Reporter's Note: I am beginning to think that retirement, like Brigadoon, is something that exists largely in the fantasy realm. Especially with Social Security unexpectedly running into red ink. That said, in a spirit of optimism, I’m still using regular ink to write my daily letter to the White House.
Tom Foreman | BIO
Dear Mr. President,
This country has been good to me. My parents were both born into struggling, working class families, which in all fairness would be called poor by most people. Mind you, my folks never called themselves poor because they always knew others who were worse off. And because they had their pride. And I think they felt it was kind of self-indulgent and pointless to sit around whining about such things. To the contrary, they believed that hard work was the great savior of families, and my sister, brother and I were taught from the cradle that labor was a virtue.
I didn’t always feel an eagerness for it. Like most kids I groused about feeding the dog, and mowing the yard, and painting the basement, and digging ditches, and planting shrubs, and building sheds, and on and on.
My father once wanted to put a sump pump drainage pipe beneath the concrete slab of the garage. And his plan to accomplish this, while ingenious, still makes me shake my head in disbelief. We used a 12 pound sledgehammer to drive the pipe sideways beneath that slab; pounding through the black earth gumbo of central Illinois hour after hour, all day long one spring weekend. The further we went, the more the progress slowed, so that each time the hammer slammed against the pipe, it crept only a quarter inch forward… sometimes less.

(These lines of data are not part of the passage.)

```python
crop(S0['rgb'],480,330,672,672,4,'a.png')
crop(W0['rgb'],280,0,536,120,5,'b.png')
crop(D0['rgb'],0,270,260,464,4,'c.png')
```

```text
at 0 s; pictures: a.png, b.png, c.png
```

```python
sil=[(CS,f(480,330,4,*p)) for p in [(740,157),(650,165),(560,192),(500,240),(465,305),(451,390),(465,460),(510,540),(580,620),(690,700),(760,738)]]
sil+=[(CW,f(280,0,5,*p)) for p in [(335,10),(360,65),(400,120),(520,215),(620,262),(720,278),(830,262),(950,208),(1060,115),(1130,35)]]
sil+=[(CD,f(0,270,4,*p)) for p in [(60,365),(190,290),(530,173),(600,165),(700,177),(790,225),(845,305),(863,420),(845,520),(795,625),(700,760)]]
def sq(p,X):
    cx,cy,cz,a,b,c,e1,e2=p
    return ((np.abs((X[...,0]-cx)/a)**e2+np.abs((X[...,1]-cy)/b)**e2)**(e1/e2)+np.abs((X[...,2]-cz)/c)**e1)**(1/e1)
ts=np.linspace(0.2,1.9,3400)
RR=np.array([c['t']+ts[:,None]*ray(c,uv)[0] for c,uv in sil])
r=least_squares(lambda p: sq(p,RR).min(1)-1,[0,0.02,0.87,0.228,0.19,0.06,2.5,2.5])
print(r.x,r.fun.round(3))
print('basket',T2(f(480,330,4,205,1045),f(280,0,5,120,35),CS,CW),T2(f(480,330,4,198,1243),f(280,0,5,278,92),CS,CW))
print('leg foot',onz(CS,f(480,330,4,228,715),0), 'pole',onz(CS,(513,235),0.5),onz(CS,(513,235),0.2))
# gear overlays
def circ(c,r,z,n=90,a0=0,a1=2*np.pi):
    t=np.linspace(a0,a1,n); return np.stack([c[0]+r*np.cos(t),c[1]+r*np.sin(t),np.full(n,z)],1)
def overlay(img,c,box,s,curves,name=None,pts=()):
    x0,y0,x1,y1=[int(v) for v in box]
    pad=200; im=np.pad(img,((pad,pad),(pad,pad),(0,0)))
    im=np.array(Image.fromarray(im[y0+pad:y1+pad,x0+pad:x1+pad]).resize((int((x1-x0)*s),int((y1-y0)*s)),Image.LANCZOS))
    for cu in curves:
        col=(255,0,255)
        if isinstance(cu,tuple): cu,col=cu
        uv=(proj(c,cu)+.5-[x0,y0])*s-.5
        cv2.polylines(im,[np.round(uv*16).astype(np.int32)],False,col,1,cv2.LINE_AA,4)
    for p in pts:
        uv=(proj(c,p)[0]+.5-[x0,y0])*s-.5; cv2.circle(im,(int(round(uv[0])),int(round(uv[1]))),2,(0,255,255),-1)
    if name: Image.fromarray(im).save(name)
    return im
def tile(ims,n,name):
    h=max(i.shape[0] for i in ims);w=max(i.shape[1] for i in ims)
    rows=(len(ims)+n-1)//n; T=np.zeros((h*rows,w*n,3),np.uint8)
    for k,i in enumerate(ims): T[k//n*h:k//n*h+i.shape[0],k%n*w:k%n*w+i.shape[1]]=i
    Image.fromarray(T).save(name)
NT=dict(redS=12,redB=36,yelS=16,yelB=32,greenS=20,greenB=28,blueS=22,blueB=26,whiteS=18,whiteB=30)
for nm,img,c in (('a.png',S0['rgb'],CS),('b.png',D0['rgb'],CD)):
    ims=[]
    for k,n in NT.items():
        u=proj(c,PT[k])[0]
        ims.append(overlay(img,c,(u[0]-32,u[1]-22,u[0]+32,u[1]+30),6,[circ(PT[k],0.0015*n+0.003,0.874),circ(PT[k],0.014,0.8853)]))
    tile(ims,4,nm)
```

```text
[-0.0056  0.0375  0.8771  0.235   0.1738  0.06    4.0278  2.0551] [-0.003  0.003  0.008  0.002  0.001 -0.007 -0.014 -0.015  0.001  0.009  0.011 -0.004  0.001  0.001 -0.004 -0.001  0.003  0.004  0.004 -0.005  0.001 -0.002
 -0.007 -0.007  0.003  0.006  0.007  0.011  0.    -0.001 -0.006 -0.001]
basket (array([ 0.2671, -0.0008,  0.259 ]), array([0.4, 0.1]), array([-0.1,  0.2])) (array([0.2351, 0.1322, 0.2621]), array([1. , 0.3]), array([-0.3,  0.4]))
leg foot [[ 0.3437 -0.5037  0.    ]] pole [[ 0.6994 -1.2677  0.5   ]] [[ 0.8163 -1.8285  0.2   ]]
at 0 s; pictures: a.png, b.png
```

I felt as if my arms were going to twist from their sockets, my hands would crumble to dust under the shattering vibrations, and I can still hear the ringing in my ears from what must have been thousands of blows on that metal pipe. Finally, very late, with the sun long gone, working by the lights of the pickup truck, we broke through. It worked. I was exhausted, elated, and felt all at once like laughing and crying. I guess I was probably 13 years old.
But as my father told me then, that work was good for me. I have almost without fail had some sort of job ever since. From baling hay for farmers, to tending their hogs, to driving tractors, to stocking grocery shelves, to cashiering at a toy store, to radio station work. I have accepted that one of my duties to my country is to be a productive citizen. It is not glamorous. It is often not fun. But it is essential.
That said, like my parents, I recognize that others face bigger hurdles than I ever have. Poor educations, unstable families, discrimination, crime-riddled neighborhoods; too many problems to list. I’m not sure, had I grown up in their straits, that I would have prospered as I have.
Still, I mention all of this as a preface to saying, when I read the reports about the problems of Social Security this week, I flinched a little. In a nutshell, as you know, the system is now paying out more money than it is taking in, and we have reached that dangerous milestone several years earlier than we expected. Already there is talk about the need for cuts.
Here is what I suspect many middle-age Americans fear: When we reach the point of qualifying for Social Security benefits, which we have paid for all of our lives with hard work, we will be told either that the checks are going to be a lot less than we were promised… or, and perhaps worse…we will face some sort of “needs” test. In other words, we’ll have to justify to some government official why we deserve the money…our money. Those of us who have worked relentlessly, limited our vacations and new cars so we could save money, and truly prepared for old age, will be told, “Congratulations. You have succeeded. You have enough in your own accounts to get by, so we’ll be taking some of the money that would have been in your Social Security check and we’ll be giving it to other people who did not prepare as well for their golden years.”
Maybe I’m crazy. Maybe that is nothing but the conspiratorial meanderings of a mind that will one day descend into dementia. (Like maybe by Wednesday) But with all the emphasis on “need” in your policies, I can understand why a lot of folks are feeling twitchy. Like I said, I was taught from a very young age that hard work brings rewards, and those who work hardest get rewarded most.
I’m a generous person and I take seriously the responsibility of all of us to help out those who struggle. But if you are wondering why some Americans are reacting so nervously to some of your policies, I suspect this is it. They are worried that the emphasis is too much on “need” as a virtue, and not enough on making sure that working, middle class families feel secure in their homes, their jobs, and their lives; without which, they fear, the needs of no one will be met.
Just a thought to ponder on a quiet Sunday, which I think would be nice to keep that way, so if you feel like talking, can we make it tomorrow?